Возвращение клипера «Кречет» | страница 10




Владик не знал, что Гоша радуется не шахматным победам. Гоша замечал, что Владик ему поддается, и радовался именно этому: так прекрасно, когда у тебя добрый и великодушный друг.

Кроме Владика, друзей у Гоши не было. Правда, иногда заходил на чаек библиотечный гном Рептилий Казимирович, но ни дружбы, ни просто приятельских отношений у них не получилось. Очень уж разные они были гномы. Гоша робел перед образованным Рептилием и ни разу не решился прочитать ему свои стихи.

А Владика Гоша не стеснялся. Тем более что Владик его стихи всегда хвалил, а если и делал замечания, то очень осторожно.

В общем, Владик был замечательный. Гошина отрада. Оттого, что Владик есть, в Гоше сидело счастье — постоянное, как магнитное поле в судовом компасе. Но к этому счастью иногда примешивался страх: не случилось бы чего-нибудь. Очень уж хрупкий, беззащитный какой-то этот человечий ребенок.

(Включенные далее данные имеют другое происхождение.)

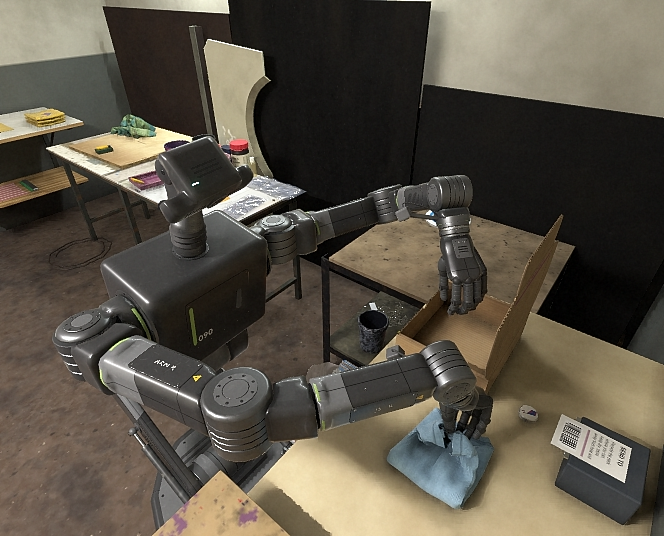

При таких мыслях Гоша нервно открывал табакерку и нюхал ядовитый табак — смесь тертого манильского троса и листьев южноазиатской травы, которая называется «папоротник ада».

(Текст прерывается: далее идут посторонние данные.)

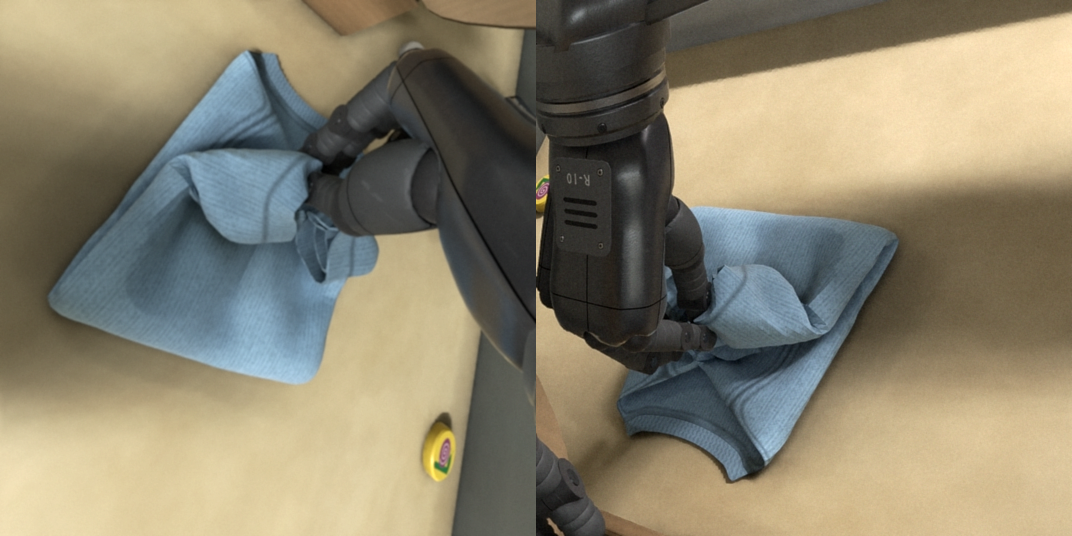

…Сейчас Гоша опять поглядывал на Владика с тревогой. Сидит такое существо: голова — одуванчик с очками, шея — как у птенца, а весу в нем — как в летучей рыбке; Много ли такому надо, чтобы заболеть от пресной воды?

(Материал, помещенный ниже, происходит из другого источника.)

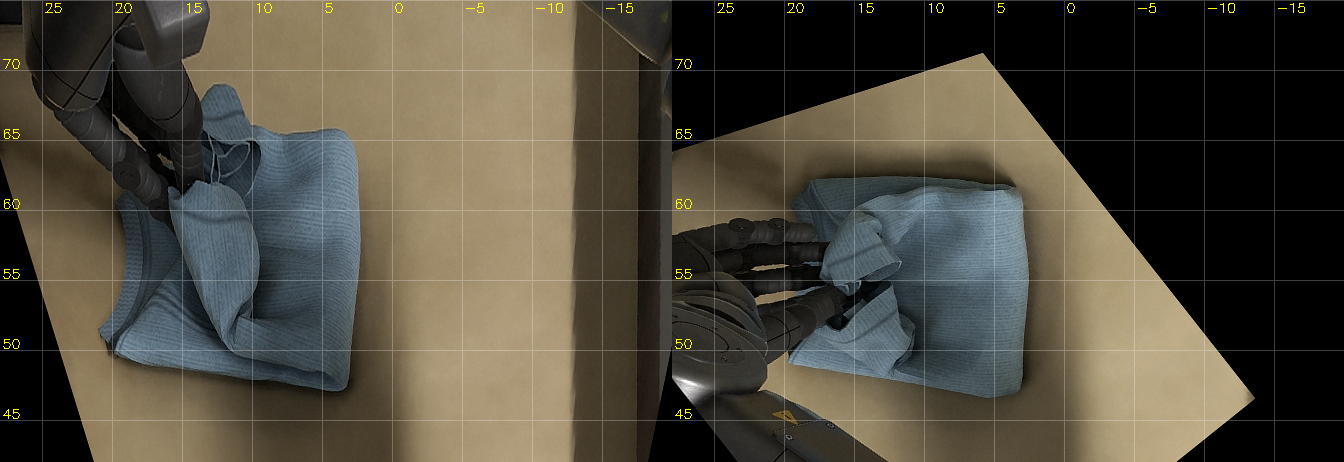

Гоша покачал колпачком с кисточкой и взял с полки табакерку. Владик знал, что табакерка выточена из куска бимса — палубной балки от «Кречета». Гоша насыпал на сустав указательного пальца щепотку желтой пыли и втянул ее поочередно обеими ноздрями. Потом начал краснеть и раздуваться.

Владик зажмурился и заткнул уши. От Гошиного чиха всегда выгибались наружу стены башенки, а флюгер начинал вертеться и визжать даже при полном штиле…

— А-а-а… а-апчхи — бум — трах!!

Воздушной волной Владика передвинуло на койке. Сушилка с сандалетами улетела к двери. Сломанные часы задребезжали и целую минуту тикали, как новые.

— Ну вот, теперь все рифмы из головы совсем повылетали, — со скрытым облегчением сказал Владик. — Теперь ничего не получится. Не раньше чем к вечеру что-нибудь придумаю…

— Ну, можно и к вечеру, — согласился Гоша. — Только, Владик… ты, это самое… когда придумаешь, другим ее не говори, ладно? А то поэты всякие бывают, услышат и сунут мою рифму в свои стихи. А я опять ни с чем…

— Ни единому человеку не скажу, — пообещал Владик. Гоша снова посмотрел на него как на летучую рыбку.

И улыбнулся:

— Ну, почему ни единому. Надежному-то можно. Если он… это самое… скажем, твой хороший друг. — Гоша был не ревнив. Он понимал, что кроме него у Владика могут быть друзья.